With Joe Biden back from his “If it’s Tuesday, it must be NATO” tour of Europe, the question is: What did it accomplish? President Biden told the G7: “America is back at the table. America is back leading the world.”1 The communiques and statements issued by the G7, NATO, and the meeting with the EU were reasonably strong. They mentioned China, human rights, Russia, etc. The NATO statement said that China posed “systemic challenges” to the rules-based international order.2 According to President Biden. while the G7 didn’t mention China in 2019, this year they did, “explicitly agree[ing] to call out human rights abuses in Xinjiang and Hong Kong.” On Russia, the NATO statement said that in appropriate cases, co-ordinate cyber attacks could be a justification to invoke the collective defense provisions of Article 5 of the NATO agreement.3
The question is what countries will do now that the meetings are over and they are back to day-to-day considerations of politics and national interest.
Since the meetings, Armin Laschet, head of Germany’s CDU and the frontrunner to succeed Angela Merkel as Chancellor after the September election, told the Financial Times:
“If we are talking about ‘restraining’ China, will that lead to a new conflict? Do we need a new adversary? And there the European response was cautious, because, yes, China is a competitor and a systemic rival. It has a different model of society, but it’s also a partner, particularly in things like fighting climate change.”5
As for Russia, just last week, the day before an EU leaders meeting, German Chancellor Angela Merkel and French President Emmanuel Macron surprised other EU leaders with a call for closer engagement with Russia and inviting Russian President Vladimir Putin to a summit meeting with the leaders of all EU countries. Chancellor Merkel’s theory was, in effect, if Biden can meet with Putin as he did at the end of his whirlwind tour, why can’t we? She said: “However much we argue, we must keep the channels of communication open, so as to be able to clearly express our positions and interests and then look to see if any solutions can be found.”6
Except this wasn’t something Merkel and Macron could decide by themselves. All EU leaders needed to agree, and many of them didn’t.7 Smaller countries and countries next to Russia weren’t quite as keen on being nice to President Putin. While countries like Poland and the Baltic countries have business interests in Russia, they worry more about their borders. Something Germany and France don’t have to. The Financial Times explained:
“[A] newly-arrived US president can hold an exploratory meeting with a Russian counterpart without this necessarily signaling a policy shift.

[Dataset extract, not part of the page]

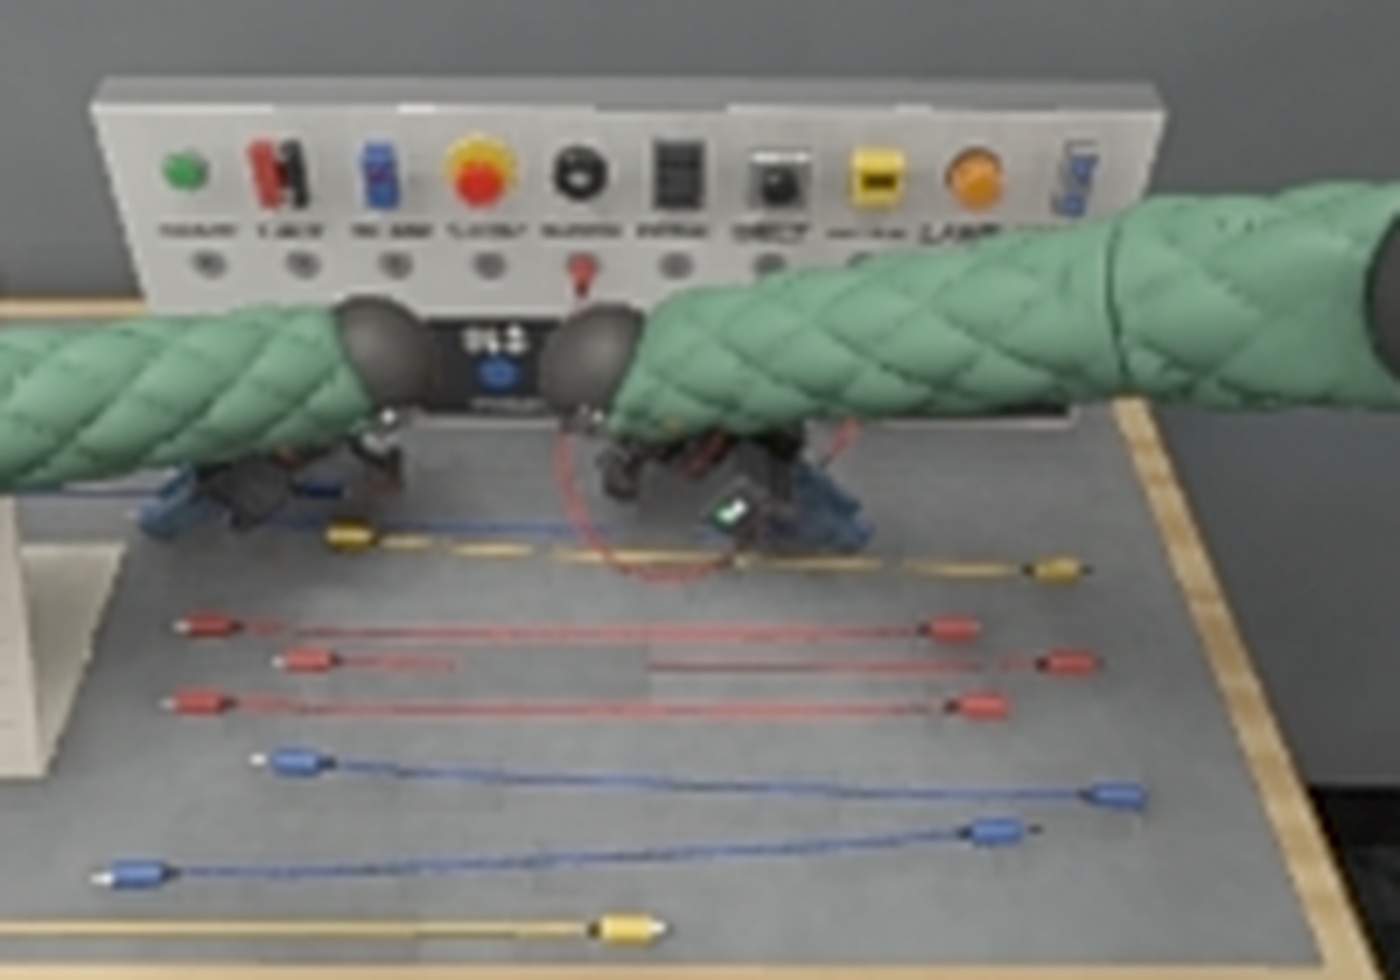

The EU, by contrast, suspended twice-yearly summits with Moscow after Russia sized Crimea and fomented war in east Ukraine in 2014. Putin’s behavior has not changed since then. Reinstating summits without very careful messaging could be seized on by Moscow as a sign of faltering resolve.”8,9
The problem with Merkel’s and Macron’s proposal could be seen in its timing. As they were making it, Russia was claiming it has fired on a British destroyer. According to the British, the ship was sailing in international waters near Ukraine and Crimea and the Russians were merely engaged in firing exercises nearby. The shots never got close to the ship.10 Regardless of what Russia did, however, and it is hard to see Russia picking on somebody even close to its own size, the fact Russia would claim to have fired on a British warship indicates there is a problem with Russia that is not going to be addressed by a big summit between Putin and all the leaders of the countries in the EU. Communications between defense agencies make sense. The reward of a massive summit does not.
Still, as I talked about here, it is understandable that countries prioritize the well-being of their own citizens over complaining about other countries’ human rights records.11 I wrote that post from the viewpoint of a US politician, but it applies to other countries, too. This is even more understandable when you consider that the United States has less trade, on a proportional basis, with China and Russia than other countries do. It is easier for the United States to risk its trade with Russia or China than it is for a country whose trade is two or three times the size of the US’s trade. Also, the US is so big that China may be hesitant to retaliate against the US in the same way it would against a smaller country.12
The world is different than it was before 1989. Russia is not the threat that the USSR was. Russia is not going to invade western Europe. Plus, even with its limited economy, Russia is a bigger customer – and supplier – than the USSR was. There is business to be done and there aren’t tanks to worry about.
Which is even more true with respect to China. Europe does not’ want a “New Cold War” with China. They want to sell stuff to China and buy things back. China is not going to invade them or tell them what to do, other than to be quiet about the Uighurs and Hong Kong. And let China do whatever it wants, pretty much whenever it wants, with Taiwan. How much should Taiwan or the Uighurs and Hong Kong weigh in a balance of jobs and business for European leaders? Human rights are important, but their own their own national economies. Not to mention climate change.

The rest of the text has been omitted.